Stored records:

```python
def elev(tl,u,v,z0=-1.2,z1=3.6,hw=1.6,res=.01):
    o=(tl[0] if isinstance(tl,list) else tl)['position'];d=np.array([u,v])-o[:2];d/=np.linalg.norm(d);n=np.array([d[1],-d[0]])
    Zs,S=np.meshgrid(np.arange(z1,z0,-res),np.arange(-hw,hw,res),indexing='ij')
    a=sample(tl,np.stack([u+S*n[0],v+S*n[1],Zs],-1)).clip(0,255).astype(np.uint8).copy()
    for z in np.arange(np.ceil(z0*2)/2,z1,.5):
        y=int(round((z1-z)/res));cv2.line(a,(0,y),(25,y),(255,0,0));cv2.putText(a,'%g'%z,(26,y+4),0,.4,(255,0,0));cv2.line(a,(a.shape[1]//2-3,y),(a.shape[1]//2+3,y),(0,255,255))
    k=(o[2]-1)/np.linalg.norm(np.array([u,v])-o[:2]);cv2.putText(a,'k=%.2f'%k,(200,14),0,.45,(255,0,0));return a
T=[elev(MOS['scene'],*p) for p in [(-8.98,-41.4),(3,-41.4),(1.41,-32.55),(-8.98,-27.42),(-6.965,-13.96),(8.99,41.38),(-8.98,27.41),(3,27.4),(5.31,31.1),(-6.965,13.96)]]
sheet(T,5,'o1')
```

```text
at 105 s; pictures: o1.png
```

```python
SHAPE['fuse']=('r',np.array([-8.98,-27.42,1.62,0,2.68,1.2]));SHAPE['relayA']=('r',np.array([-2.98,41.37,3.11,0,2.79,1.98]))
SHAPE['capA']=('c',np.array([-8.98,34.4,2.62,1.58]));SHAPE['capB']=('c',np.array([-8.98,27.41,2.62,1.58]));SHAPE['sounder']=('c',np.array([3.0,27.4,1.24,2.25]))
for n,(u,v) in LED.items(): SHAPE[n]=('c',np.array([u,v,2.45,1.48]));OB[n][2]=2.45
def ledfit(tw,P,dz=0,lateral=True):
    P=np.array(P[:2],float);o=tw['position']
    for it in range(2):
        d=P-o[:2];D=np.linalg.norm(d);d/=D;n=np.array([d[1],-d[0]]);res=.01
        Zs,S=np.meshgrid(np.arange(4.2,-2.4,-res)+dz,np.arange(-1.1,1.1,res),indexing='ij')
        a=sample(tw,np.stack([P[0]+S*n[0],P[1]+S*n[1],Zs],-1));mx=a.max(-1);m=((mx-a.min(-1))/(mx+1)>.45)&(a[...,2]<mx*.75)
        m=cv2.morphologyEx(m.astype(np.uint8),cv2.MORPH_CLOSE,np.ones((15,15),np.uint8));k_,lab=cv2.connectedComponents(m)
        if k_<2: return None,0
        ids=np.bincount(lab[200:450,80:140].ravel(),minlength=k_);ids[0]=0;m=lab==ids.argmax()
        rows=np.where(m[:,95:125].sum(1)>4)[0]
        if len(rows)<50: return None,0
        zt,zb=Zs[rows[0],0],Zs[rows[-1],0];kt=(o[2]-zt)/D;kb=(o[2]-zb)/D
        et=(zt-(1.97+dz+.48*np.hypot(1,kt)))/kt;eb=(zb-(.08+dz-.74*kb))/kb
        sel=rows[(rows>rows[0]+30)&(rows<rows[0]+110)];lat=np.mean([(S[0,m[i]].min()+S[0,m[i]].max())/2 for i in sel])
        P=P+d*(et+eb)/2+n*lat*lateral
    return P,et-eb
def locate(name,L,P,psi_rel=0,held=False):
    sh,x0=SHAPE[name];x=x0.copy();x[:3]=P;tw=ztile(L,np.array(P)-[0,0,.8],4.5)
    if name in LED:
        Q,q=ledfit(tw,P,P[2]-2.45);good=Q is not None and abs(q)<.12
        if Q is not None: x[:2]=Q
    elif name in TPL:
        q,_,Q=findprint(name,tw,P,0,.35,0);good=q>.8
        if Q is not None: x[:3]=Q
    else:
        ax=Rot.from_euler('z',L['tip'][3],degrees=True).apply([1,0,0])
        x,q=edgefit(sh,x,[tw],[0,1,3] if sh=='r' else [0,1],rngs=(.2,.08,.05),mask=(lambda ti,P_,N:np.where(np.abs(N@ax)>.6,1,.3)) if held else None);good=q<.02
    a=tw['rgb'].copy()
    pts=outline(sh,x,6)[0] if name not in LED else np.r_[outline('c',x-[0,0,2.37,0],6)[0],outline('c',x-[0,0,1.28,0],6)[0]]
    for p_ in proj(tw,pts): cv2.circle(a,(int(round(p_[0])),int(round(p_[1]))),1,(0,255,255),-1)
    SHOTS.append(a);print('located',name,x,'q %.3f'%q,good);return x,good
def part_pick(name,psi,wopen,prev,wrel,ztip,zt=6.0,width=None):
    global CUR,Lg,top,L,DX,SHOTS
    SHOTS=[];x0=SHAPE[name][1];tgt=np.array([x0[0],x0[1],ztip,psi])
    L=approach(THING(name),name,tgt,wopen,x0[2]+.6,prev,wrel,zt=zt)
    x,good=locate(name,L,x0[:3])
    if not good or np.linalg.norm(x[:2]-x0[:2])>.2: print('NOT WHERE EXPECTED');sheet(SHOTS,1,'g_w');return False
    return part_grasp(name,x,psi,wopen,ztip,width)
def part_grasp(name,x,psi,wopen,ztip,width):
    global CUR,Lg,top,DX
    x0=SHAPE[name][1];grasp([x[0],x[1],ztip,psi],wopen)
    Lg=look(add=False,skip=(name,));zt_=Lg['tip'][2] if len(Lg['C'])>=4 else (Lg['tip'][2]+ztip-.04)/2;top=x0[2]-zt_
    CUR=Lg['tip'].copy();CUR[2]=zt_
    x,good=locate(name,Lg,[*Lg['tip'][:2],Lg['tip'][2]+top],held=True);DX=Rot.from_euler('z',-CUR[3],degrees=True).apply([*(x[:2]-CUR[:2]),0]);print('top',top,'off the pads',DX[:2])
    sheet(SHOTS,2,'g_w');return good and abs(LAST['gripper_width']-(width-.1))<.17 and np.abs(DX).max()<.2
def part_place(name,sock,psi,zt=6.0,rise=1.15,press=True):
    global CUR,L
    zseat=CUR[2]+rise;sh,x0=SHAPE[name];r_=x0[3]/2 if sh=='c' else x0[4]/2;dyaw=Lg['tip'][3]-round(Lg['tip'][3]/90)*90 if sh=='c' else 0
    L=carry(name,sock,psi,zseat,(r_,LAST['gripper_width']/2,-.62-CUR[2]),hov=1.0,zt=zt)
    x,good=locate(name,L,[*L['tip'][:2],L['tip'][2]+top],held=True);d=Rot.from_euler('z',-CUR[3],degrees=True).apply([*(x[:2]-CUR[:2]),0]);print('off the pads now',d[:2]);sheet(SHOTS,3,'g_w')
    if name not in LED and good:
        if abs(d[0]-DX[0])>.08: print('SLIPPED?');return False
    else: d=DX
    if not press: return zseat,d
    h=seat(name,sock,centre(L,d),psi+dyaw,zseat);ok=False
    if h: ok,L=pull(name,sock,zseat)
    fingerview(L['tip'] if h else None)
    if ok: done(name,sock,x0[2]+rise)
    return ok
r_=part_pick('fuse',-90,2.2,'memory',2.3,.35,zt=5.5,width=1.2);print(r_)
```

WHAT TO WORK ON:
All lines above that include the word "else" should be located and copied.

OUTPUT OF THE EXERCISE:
    o=(tl[0] if isinstance(tl,list) else tl)['position'];d=np.array([u,v])-o[:2];d/=np.linalg.norm(d);n=np.array([d[1],-d[0]])
    else:
        x,q=edgefit(sh,x,[tw],[0,1,3] if sh=='r' else [0,1],rngs=(.2,.08,.05),mask=(lambda ti,P_,N:np.where(np.abs(N@ax)>.6,1,.3)) if held else None);good=q<.02
    pts=outline(sh,x,6)[0] if name not in LED else np.r_[outline('c',x-[0,0,2.37,0],6)[0],outline('c',x-[0,0,1.28,0],6)[0]]
    Lg=look(add=False,skip=(name,));zt_=Lg['tip'][2] if len(Lg['C'])>=4 else (Lg['tip'][2]+ztip-.04)/2;top=x0[2]-zt_
    zseat=CUR[2]+rise;sh,x0=SHAPE[name];r_=x0[3]/2 if sh=='c' else x0[4]/2;dyaw=Lg['tip'][3]-round(Lg['tip'][3]/90)*90 if sh=='c' else 0
    else: d=DX
    fingerview(L['tip'] if h else None)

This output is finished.